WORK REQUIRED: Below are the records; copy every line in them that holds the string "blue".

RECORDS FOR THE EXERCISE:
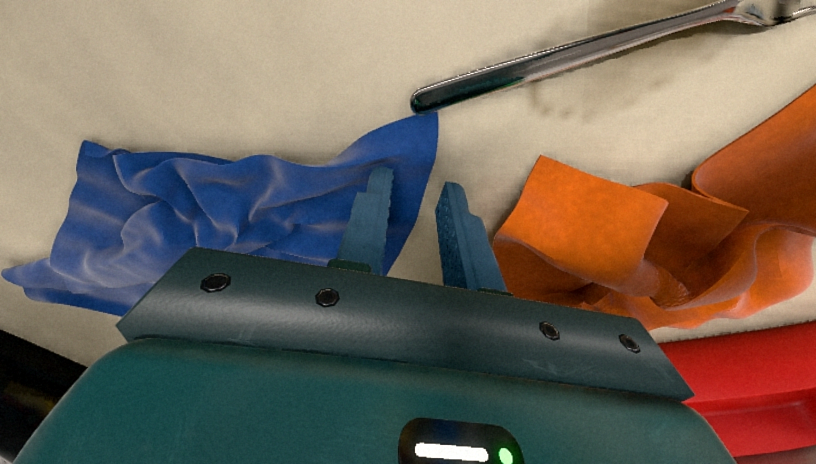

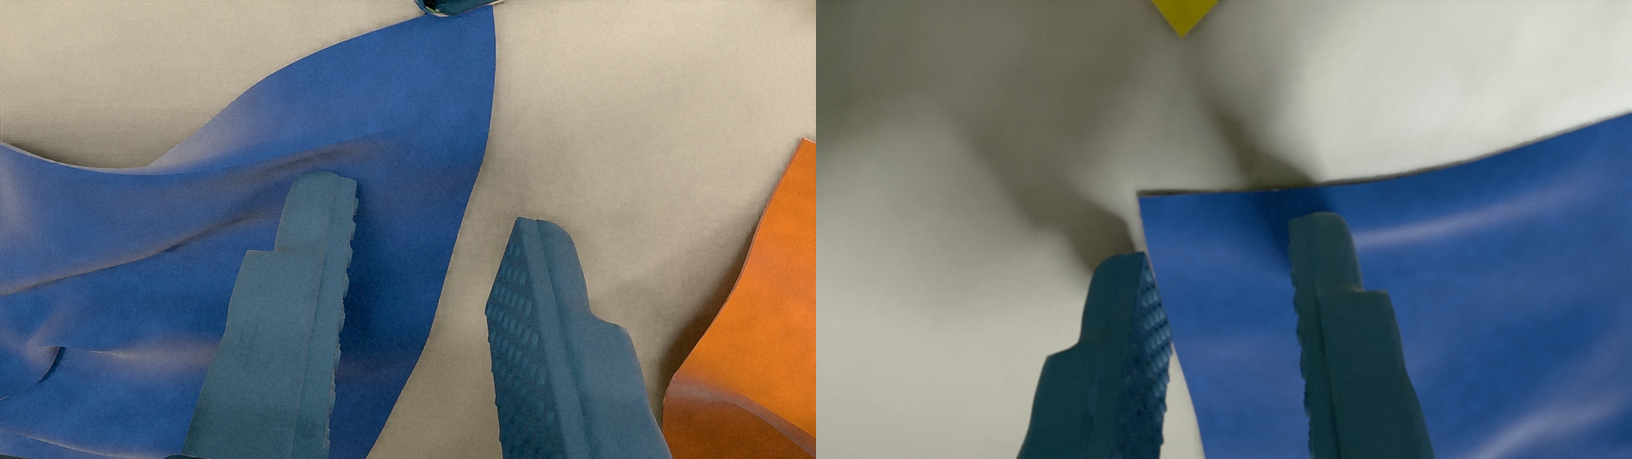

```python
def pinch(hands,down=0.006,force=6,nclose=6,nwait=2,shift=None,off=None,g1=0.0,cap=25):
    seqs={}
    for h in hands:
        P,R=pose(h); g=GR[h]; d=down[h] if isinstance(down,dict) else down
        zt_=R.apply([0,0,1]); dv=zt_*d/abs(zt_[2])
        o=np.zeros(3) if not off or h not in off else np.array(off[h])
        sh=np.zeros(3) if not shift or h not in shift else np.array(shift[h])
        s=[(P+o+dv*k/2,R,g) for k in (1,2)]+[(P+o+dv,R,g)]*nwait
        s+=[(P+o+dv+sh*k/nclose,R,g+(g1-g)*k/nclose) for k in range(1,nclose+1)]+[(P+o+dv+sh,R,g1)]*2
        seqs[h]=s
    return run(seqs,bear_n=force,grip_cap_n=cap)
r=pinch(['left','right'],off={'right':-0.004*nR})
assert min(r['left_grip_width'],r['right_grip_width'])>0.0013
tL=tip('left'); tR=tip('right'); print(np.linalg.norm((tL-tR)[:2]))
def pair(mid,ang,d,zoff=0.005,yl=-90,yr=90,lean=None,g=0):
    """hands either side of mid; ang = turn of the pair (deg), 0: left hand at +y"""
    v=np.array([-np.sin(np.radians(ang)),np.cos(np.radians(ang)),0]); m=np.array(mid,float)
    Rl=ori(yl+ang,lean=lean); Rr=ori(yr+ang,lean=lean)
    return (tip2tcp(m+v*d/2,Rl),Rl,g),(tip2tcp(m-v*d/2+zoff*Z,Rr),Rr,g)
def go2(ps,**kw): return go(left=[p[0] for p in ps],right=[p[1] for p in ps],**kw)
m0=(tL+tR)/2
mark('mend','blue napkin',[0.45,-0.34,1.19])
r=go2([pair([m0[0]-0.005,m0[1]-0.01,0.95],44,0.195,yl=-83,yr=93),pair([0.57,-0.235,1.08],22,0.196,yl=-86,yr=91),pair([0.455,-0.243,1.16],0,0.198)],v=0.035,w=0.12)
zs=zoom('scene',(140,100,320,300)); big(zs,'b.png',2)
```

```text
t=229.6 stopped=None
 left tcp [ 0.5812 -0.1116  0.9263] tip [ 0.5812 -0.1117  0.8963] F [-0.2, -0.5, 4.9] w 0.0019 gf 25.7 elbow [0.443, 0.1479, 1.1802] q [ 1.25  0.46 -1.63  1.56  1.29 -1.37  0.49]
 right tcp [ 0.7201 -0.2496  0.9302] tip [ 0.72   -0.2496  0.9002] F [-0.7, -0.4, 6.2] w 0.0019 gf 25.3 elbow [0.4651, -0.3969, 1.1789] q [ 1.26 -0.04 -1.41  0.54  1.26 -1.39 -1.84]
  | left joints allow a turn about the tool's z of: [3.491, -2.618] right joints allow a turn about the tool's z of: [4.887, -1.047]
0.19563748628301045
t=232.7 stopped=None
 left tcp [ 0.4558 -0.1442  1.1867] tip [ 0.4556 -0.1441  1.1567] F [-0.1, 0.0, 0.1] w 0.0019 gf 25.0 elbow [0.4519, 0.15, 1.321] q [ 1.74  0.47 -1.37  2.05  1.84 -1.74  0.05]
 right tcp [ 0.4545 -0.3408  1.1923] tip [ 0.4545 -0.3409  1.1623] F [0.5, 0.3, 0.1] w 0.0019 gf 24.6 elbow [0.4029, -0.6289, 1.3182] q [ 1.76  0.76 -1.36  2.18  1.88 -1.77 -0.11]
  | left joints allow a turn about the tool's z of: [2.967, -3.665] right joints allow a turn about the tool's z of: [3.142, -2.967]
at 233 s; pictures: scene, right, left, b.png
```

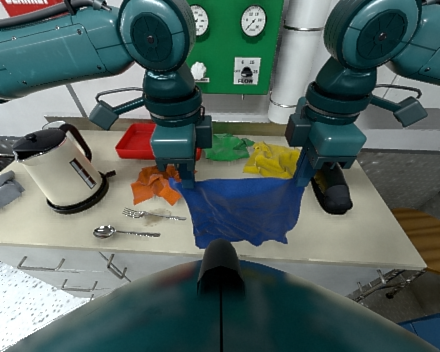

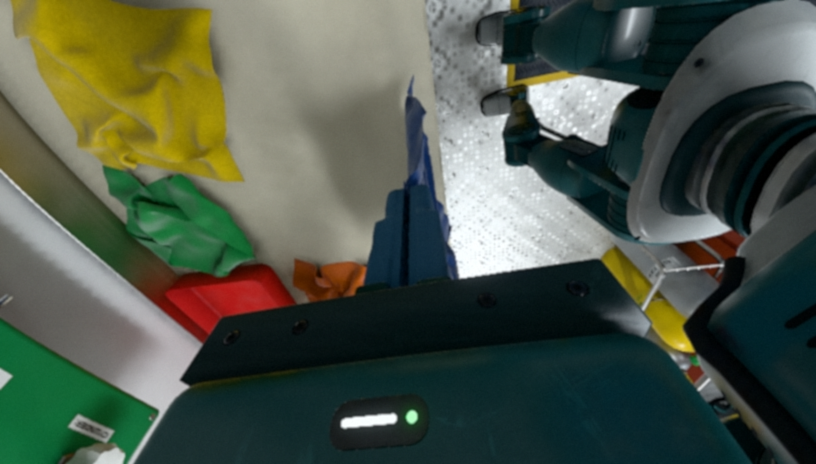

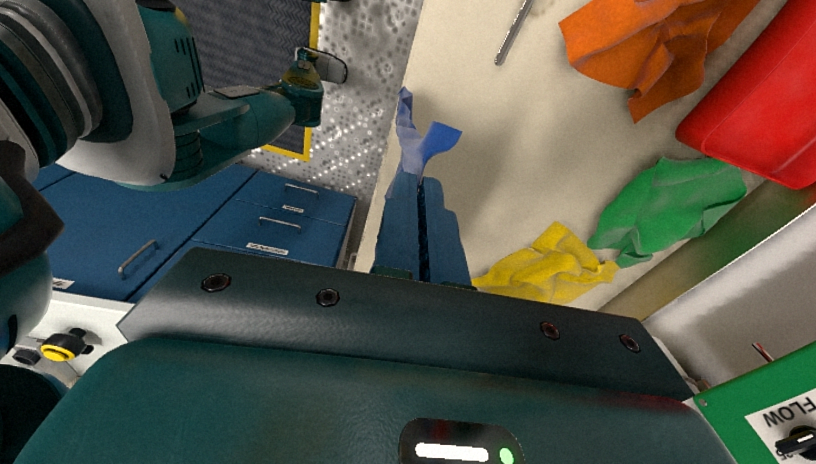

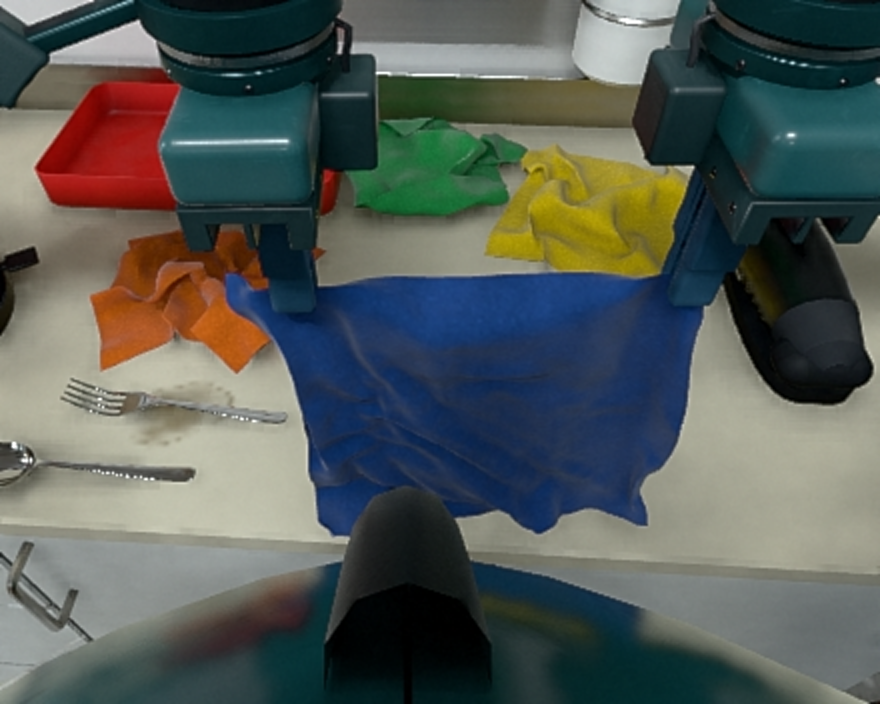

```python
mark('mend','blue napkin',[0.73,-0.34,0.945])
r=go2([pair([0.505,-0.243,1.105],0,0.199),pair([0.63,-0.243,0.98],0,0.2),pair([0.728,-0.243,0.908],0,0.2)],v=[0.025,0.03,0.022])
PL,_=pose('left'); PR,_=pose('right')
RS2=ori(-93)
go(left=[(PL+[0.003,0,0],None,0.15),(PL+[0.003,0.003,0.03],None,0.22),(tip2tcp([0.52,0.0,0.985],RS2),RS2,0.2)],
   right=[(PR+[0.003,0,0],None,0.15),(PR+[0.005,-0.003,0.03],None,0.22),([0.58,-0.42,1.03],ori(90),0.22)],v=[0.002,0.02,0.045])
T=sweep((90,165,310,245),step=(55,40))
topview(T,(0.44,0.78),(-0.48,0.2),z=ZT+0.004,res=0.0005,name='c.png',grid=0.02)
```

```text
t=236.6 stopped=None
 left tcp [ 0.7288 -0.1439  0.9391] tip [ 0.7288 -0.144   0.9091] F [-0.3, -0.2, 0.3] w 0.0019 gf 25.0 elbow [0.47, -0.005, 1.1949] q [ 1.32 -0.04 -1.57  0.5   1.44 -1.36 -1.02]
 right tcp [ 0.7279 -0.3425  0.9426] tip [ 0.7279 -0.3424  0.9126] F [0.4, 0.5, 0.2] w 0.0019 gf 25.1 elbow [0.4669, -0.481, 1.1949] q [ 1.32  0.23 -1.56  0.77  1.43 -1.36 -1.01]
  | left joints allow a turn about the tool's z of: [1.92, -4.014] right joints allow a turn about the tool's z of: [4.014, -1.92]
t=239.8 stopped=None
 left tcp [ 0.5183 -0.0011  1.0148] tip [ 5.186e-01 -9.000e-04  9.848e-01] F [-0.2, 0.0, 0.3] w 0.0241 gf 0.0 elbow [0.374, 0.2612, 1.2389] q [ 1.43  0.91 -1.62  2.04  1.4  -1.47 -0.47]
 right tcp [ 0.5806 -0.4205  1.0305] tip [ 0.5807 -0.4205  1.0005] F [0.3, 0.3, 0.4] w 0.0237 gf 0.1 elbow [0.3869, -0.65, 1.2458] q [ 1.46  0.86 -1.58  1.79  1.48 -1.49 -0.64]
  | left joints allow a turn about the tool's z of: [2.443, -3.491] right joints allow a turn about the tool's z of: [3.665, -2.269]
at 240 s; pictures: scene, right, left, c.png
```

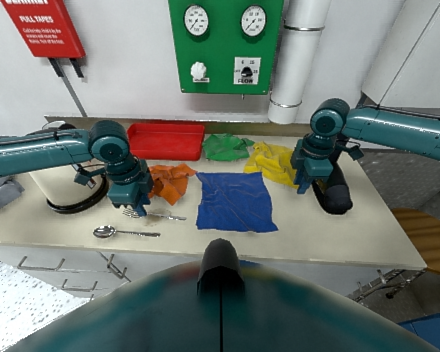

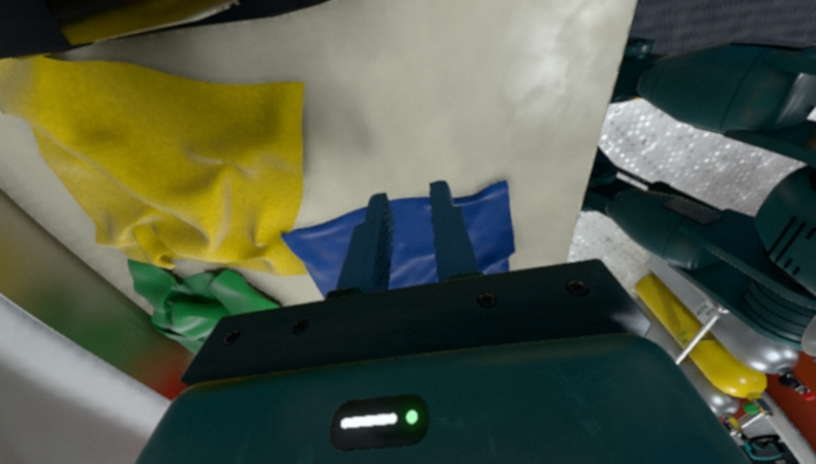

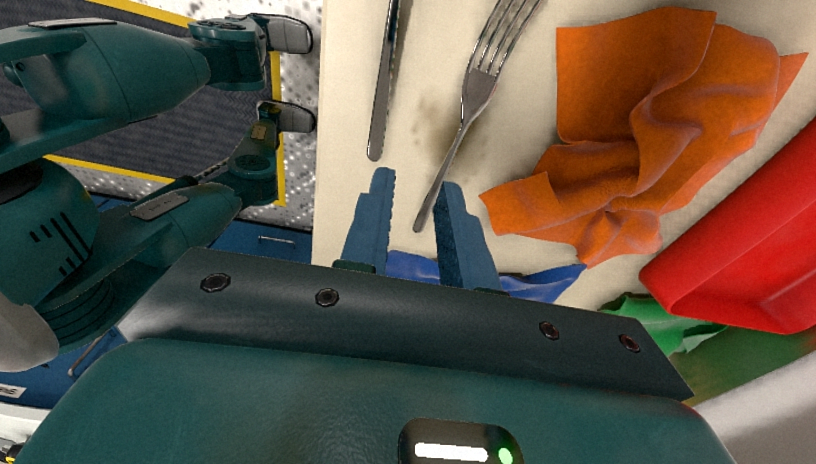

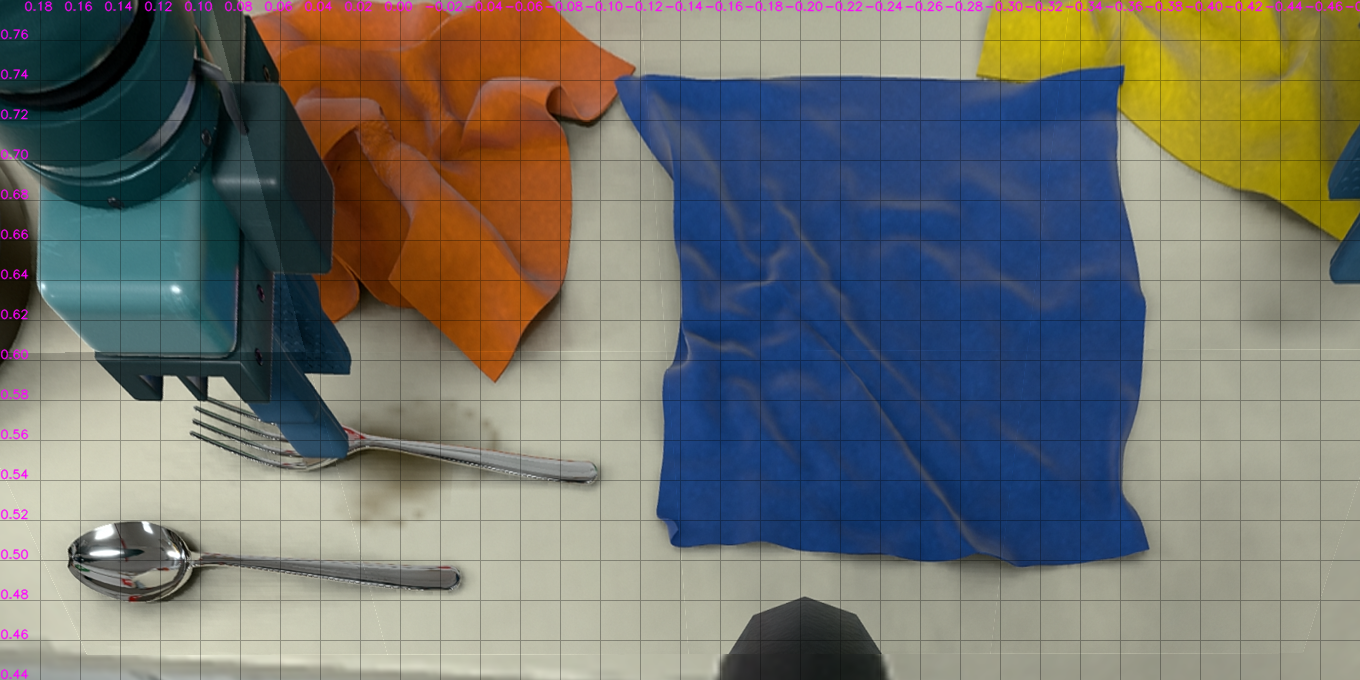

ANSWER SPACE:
mark('mend','blue napkin',[0.45,-0.34,1.19])
mark('mend','blue napkin',[0.73,-0.34,0.945])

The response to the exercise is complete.